A new intermolecular mechanism to selectively drive photoinduced damages
Kirill Gokhberg, Premysl Kolorenc, Alexander I. Kuleff, and Lorenz S., Cederbaum

TL;DR
This paper introduces a novel intermolecular cascade mechanism initiated by core excitation and ending with ICD, allowing controlled delivery of damaging electrons for potential applications in targeted radiation therapy.
Contribution
It proposes and demonstrates a new cascade process involving core excitation and ICD, with controllable electron energies for selective radiation damage.
Findings
ICD electron energies can be controlled by initial atomic excitation.
The cascade mechanism can be initiated by resonant X-ray absorption in high-Z elements.
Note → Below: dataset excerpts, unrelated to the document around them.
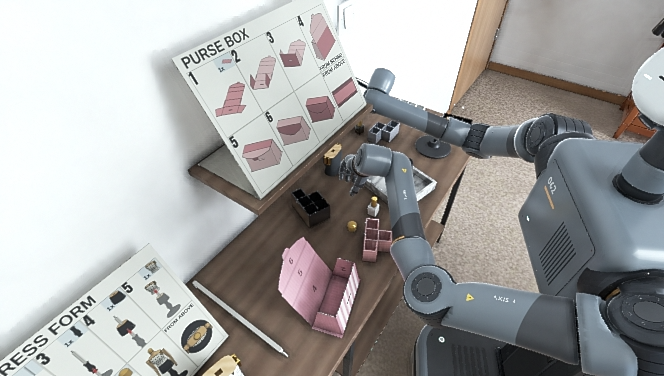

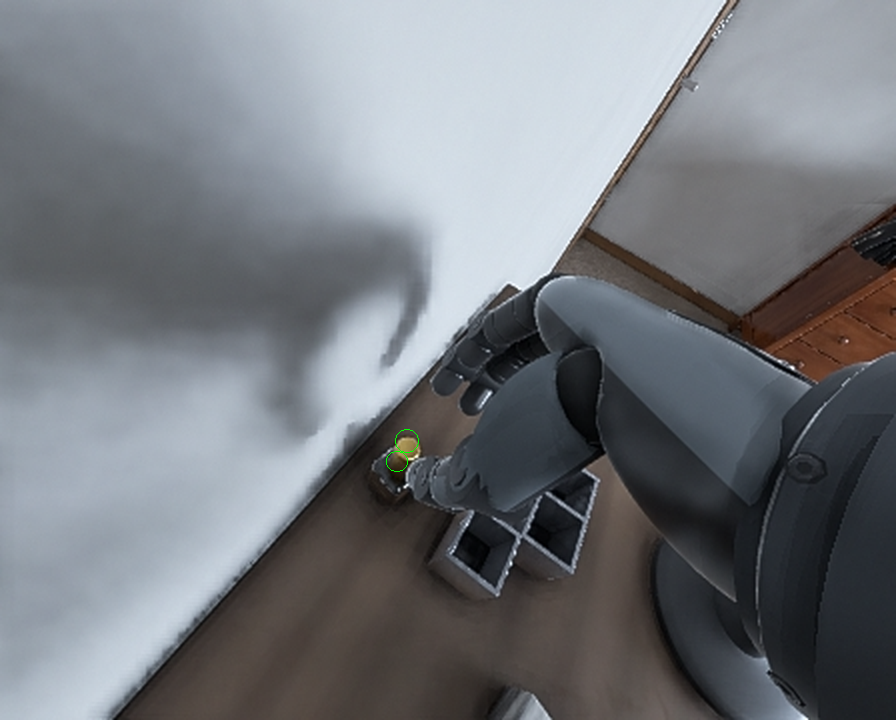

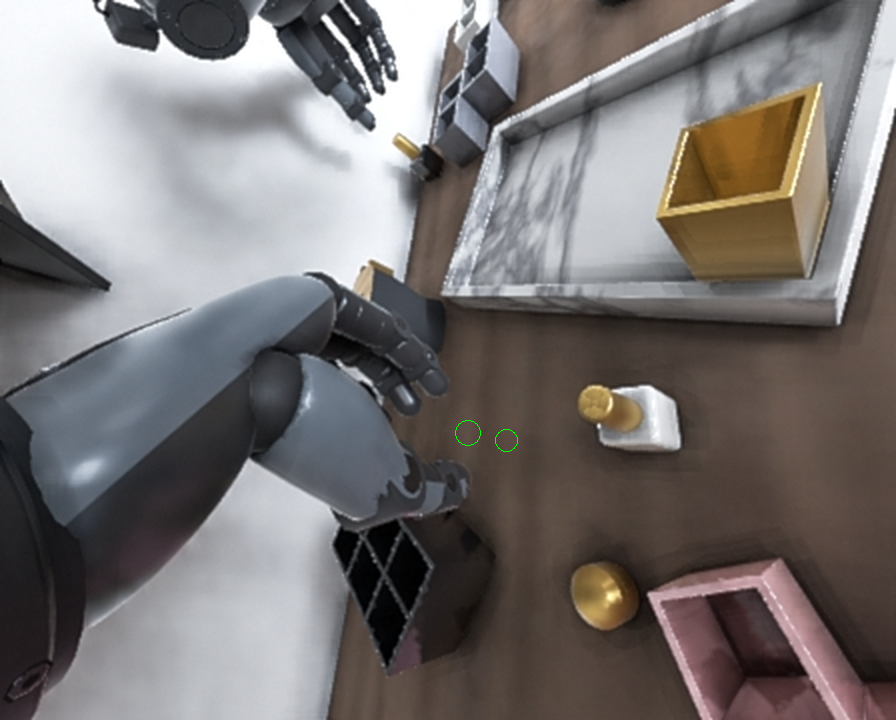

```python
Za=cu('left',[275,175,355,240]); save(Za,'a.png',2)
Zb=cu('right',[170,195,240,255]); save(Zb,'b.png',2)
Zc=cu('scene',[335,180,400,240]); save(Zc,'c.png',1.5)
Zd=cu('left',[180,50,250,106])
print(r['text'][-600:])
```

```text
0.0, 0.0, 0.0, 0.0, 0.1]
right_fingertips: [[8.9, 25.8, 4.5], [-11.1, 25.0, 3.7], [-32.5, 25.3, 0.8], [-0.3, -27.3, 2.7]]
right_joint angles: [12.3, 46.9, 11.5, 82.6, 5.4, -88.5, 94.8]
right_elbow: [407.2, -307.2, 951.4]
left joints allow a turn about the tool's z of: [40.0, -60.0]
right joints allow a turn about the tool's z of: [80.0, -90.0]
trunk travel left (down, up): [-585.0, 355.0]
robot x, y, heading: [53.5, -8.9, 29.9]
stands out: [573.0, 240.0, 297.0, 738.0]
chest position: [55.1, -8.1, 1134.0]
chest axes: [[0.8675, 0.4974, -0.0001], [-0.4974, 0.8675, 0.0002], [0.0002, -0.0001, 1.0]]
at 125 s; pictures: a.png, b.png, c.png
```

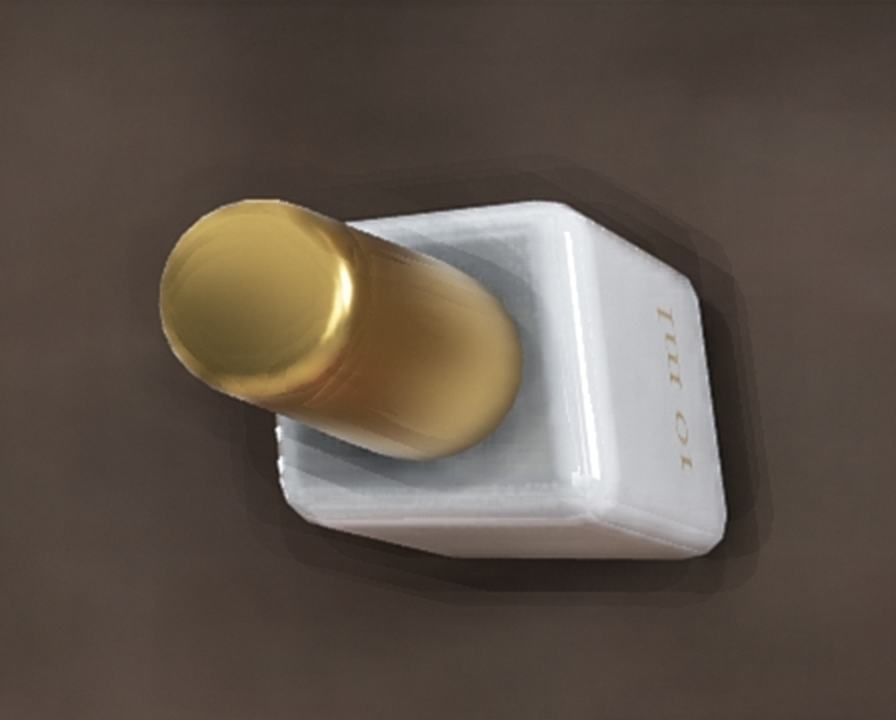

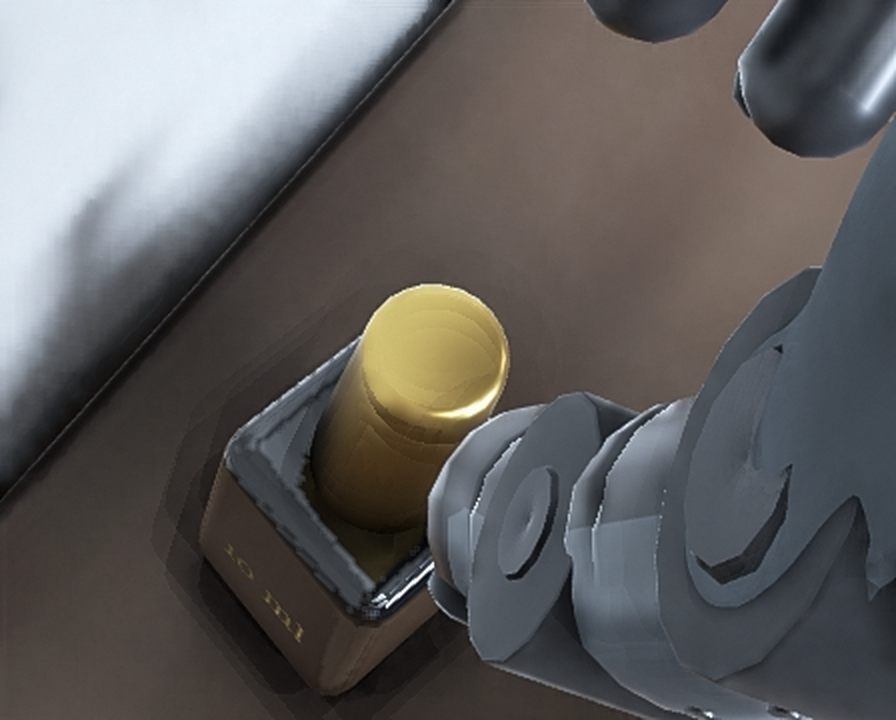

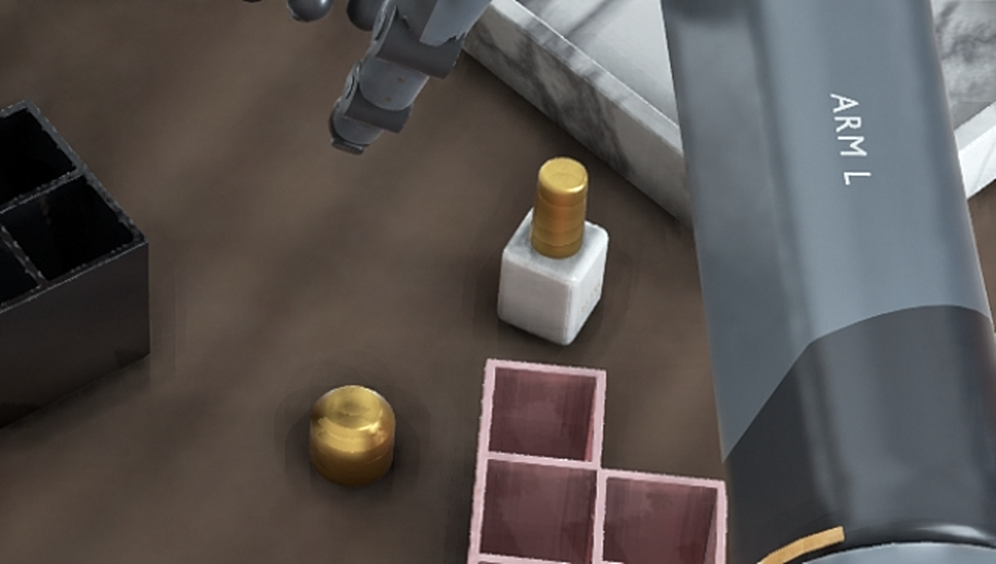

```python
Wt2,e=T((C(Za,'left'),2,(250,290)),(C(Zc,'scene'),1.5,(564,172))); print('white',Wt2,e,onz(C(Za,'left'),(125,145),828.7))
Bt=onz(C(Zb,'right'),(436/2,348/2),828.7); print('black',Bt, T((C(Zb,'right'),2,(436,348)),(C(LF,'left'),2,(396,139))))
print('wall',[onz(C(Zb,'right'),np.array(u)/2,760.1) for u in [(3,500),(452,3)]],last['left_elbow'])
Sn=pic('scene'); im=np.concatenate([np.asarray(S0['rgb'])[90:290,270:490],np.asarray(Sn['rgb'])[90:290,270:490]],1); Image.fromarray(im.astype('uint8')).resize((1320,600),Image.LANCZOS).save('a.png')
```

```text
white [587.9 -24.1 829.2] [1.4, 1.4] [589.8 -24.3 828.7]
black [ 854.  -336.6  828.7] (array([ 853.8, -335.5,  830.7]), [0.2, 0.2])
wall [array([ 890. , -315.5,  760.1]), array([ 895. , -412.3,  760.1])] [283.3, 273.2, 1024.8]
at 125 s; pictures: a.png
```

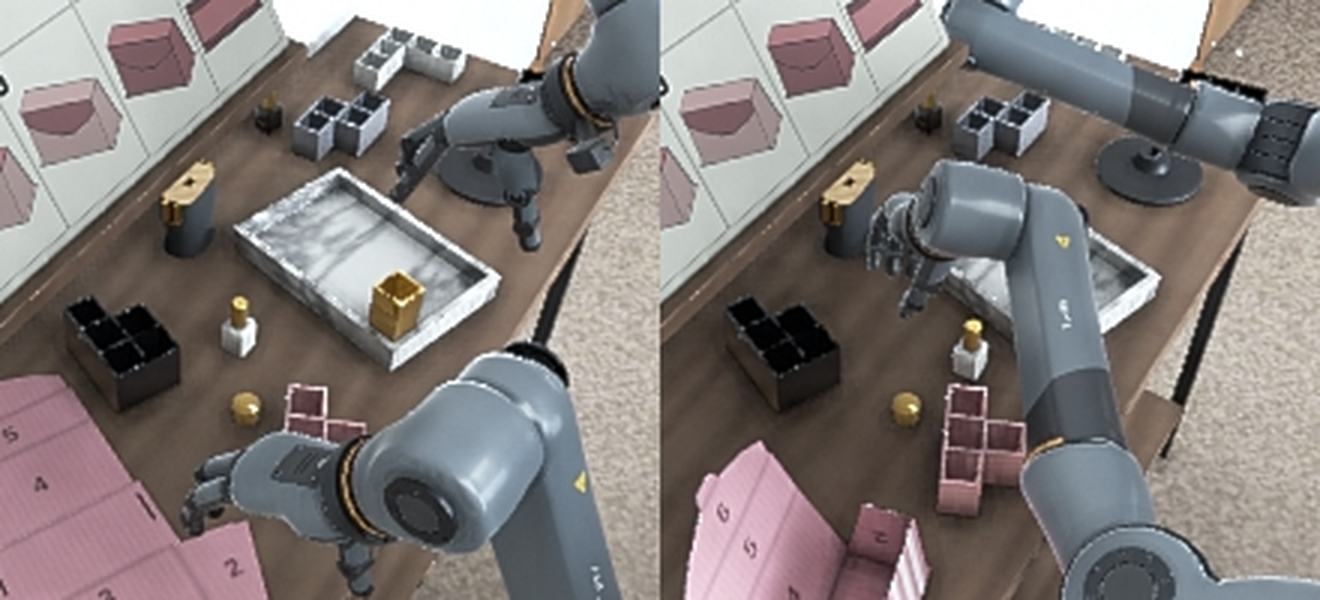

Potential applications in targeted cancer radiotherapy.
Abstract
Low-energy electrons (LEEs) are known to be effective in causing strand breaks in DNA. Recent experiments show that an important direct source of LEEs is the intermolecular Coulombic decay (ICD) process. Here we propose a new cascade mechanism initiated by core excitation and terminated by ICD and demonstrate its properties. Explicit calculations show that the energies of the emitted ICD-electrons can be controlled by selecting the initial atomic excitation. The properties of the cascade may have interesting applications in the fields of electron spectroscopy and radiation damage. Initiating such a cascade by resonant X-ray absorption from a high-Z element embedded in a cancerous cell nucleus, ICD will deliver genotoxic particles \textit{locally} at the absorption site, increasing in that way the controllability of the induced damage.